Archive for the ‘Risk Factors’ Category

Eli Manning, skip the cortisone injections for plantar fasciitis

Wednesday, October 14th, 2009

Eli Manning is just one of countless athletes to acquire the dreaded malady plantar fasciitis. His injury could heal up in short order, or it could linger for the entire season, or longer. It all depends on the actions taken to rectify the condition.

I happened upon a couple of articles on Eli’s injury, and read them with interest, since his condition is the topic of my book Injury Afoot. Sure enough, just a few sentences into one of the stories, a doctor interviewed for the piece mentions injections of corticosteroid, often called cortisone, as one of the top treatment options. I cringed. Horror stories abound regarding heel pain sufferers turning to cortisone injections and experiencing side effects that make plantar fasciitis look quite tame. Yet some in the medical field keep recommending these injections. Yikes.

I’m sure Eli has a team of therapists and trainers working with him on active recovery methods such as icing, stretching and strengthening. Active recovery is what you want Eli; steer clear of the cortisone injections.
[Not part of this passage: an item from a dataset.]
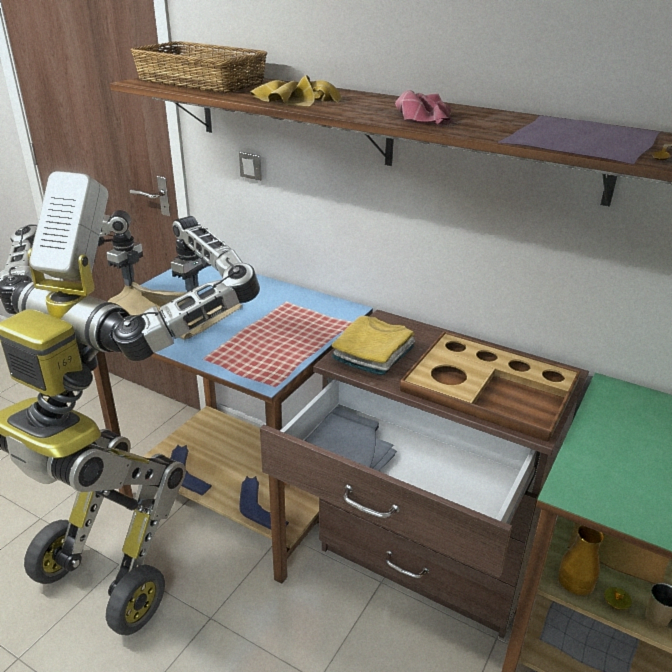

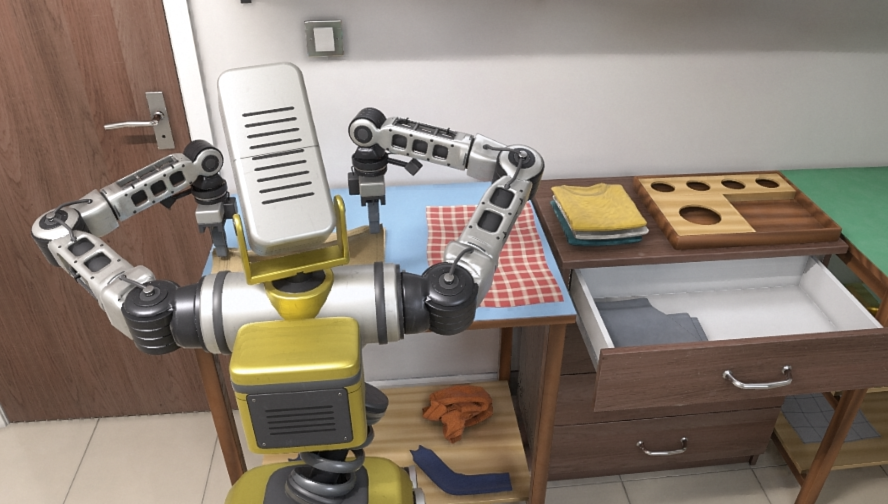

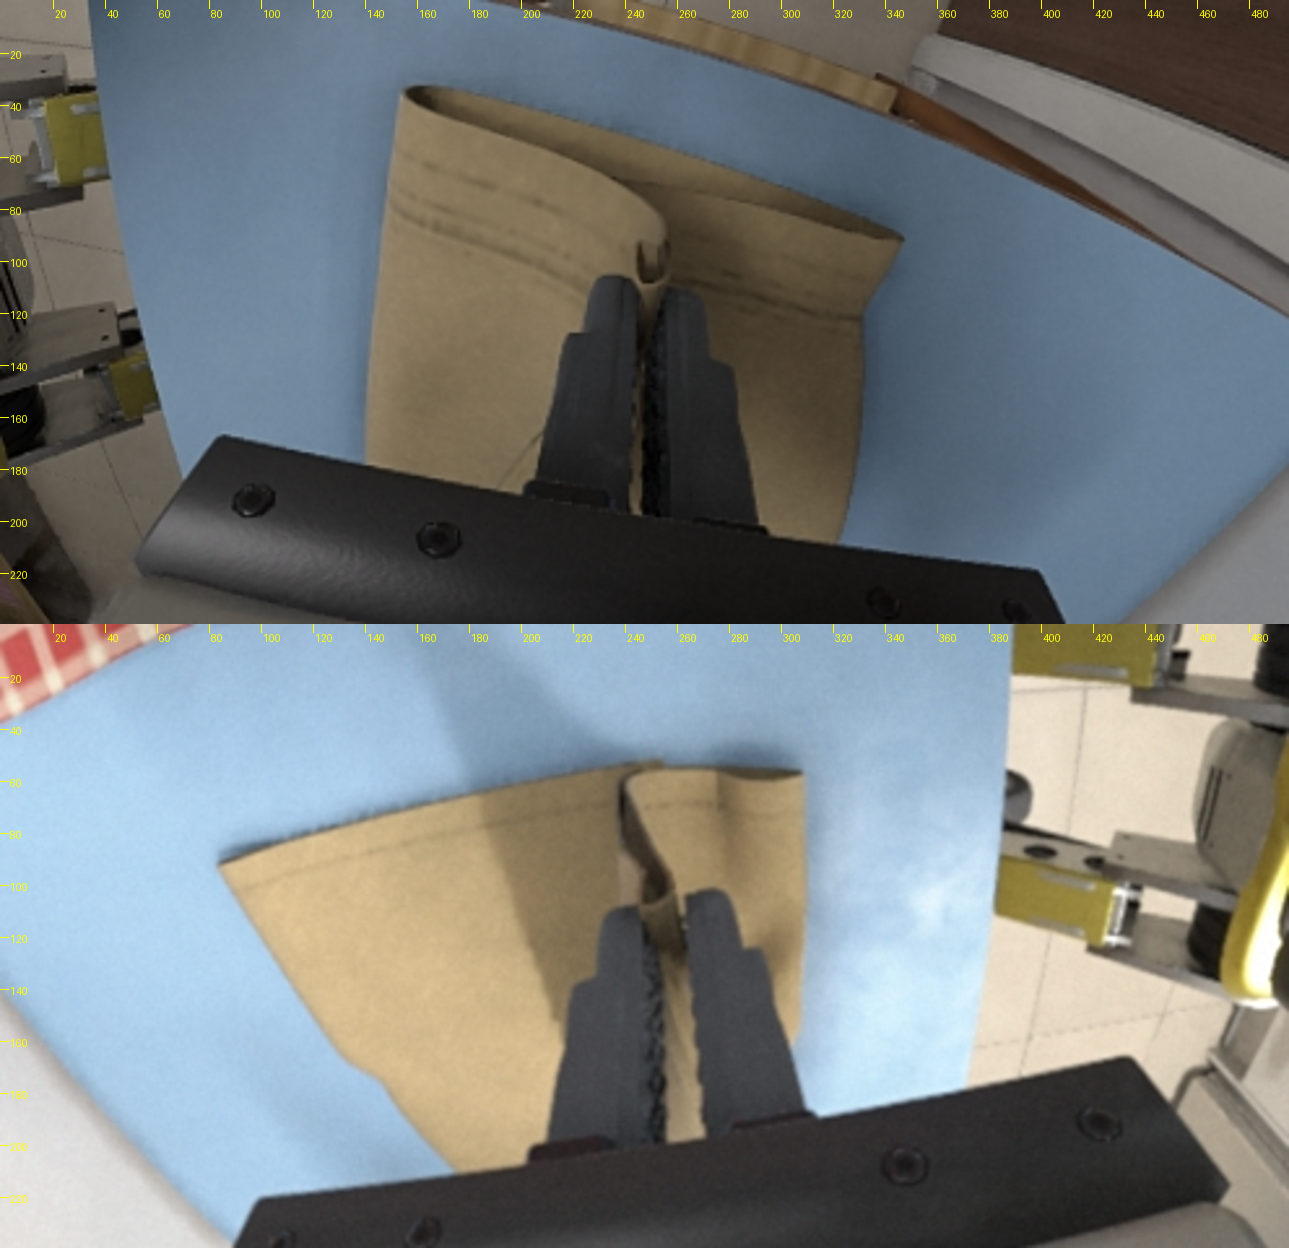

Patrick Hafner, Author, Injury Afoot: 30 Things You Can Do To Relieve Heel Pain And Speed Healing of Plantar Fasciitis.

The fitness/plantar fasciitis paradox

Friday, October 3rd, 2008

To all you fitness enthusiasts and avid exercisers who acquired plantar fasciitis: I feel your pain. Or at least I used to.

What a maddening condition it is…the very activities which bolster your health, tone your muscles, and burn calories are often those that contribute to the arrival of plantar fasciitis. Running, hiking, walking, maybe even yardwork or other projects. And to a greater extent, working a job on your feet all day. Sound familiar? Grrr. What a deal. Proof that fairness often does not prevail.

But reality is what it is. The best first step is to decide you can and will overcome it. Don’t do anything rash, as in things involving scalpels and injections. I’ll continue to post ideas and exercises to guide plantar fasciitis sufferers through the ordeal. You’re almost certain to find a combination of actions therein that works for you and your particular injury level. Once you’ve talked to as many folks as I have when researching material for the book Injury Afoot: 30 Things You Can Do to Relieve Heel Pain and Speed Healing of Plantar Fasciitis, you realize a couple of things: almost everyone you speak with knows someone who’s acquired it, or has had it themselves. And, fortunately, a great many of those victims eventually beat it…for them it’s now just a bad (very bad) memory.

So active, productive, wholesome people are often the ones who fall under the spell of plantar fasciitis. It’s the sad truth. But those same people often overcome it and get back to an active lifestyle. Be one of them.

What did you do to your poor feet?

Saturday, September 27th, 2008

You have plantar fasciitis. So what did you do that was so wrong, that thrust such “abuse” on your feet? Did you force your feet to endure torture beyond anything they were designed to withstand? Possibly. But perhaps your actions were constructive; you became dedicated and got serious about exercise. There’s a chance you maintained a positive, healthy workout regimen, where you got your heart rate up, worked your muscles, and burned calories. Maybe you were exercising to lose weight. Or, you may have simply performed your job, one which requires you to be on your feet for long periods of time. In short, plantar fasciitis affects very active people and completely sedentary people, and those with activity levels anywhere in between. Its victims come in all shapes and sizes, and in just about any age range. However, the following factors increase your risk of experiencing plantar fasciitis:

  • Extensive use of the feet. This includes just about every activity you do on your feet, if done for very long periods of time or with great intensity. Working all day on your feet and running are common causes.
  • Excess weight. Carrying just 15 or 20 pounds of extra weight greatly increases the odds of plantar fasciitis occurring.
  • A heavy body. Unfortunately, the effects of impact and stress on the feet are still amplified by a fit but larger body. Muscle and bone do count; the laws of physics ensure that your feet can’t tell the difference.
  • Hazardous shoes. In other words, the choice of footwear usually based on fashion instead of comfort. Shoes with high heels, an extremely tight fit, a loose and floppy fit, very little cushioning, and those which don’t support the foot’s arch belong in this category.
  • Age. A 20-year-old can acquire a case of plantar fasciitis, but a person’s risk becomes greater after age 30 and especially once he or she reaches middle age.
  • Doing too much too soon when embarking on an exercise routine.
  • Doing too much total exercise without adequate rest. In other words, overtraining.
  • Flat feet.
  • Highly-arched feet.
  • Inflexible calf muscles and Achilles tendons. Tightness in these areas is a huge contributor to plantar fasciitis, as it places extra strain on the plantar fascia.

Any of these factors sound familiar? If any describe you, your activities, or your footwear, rest assured you are amongst many. Common characteristics and behaviors can cause the condition to rear its ugly head, so you may not have done anything that horrendous or atypical to acquire plantar fasciitis.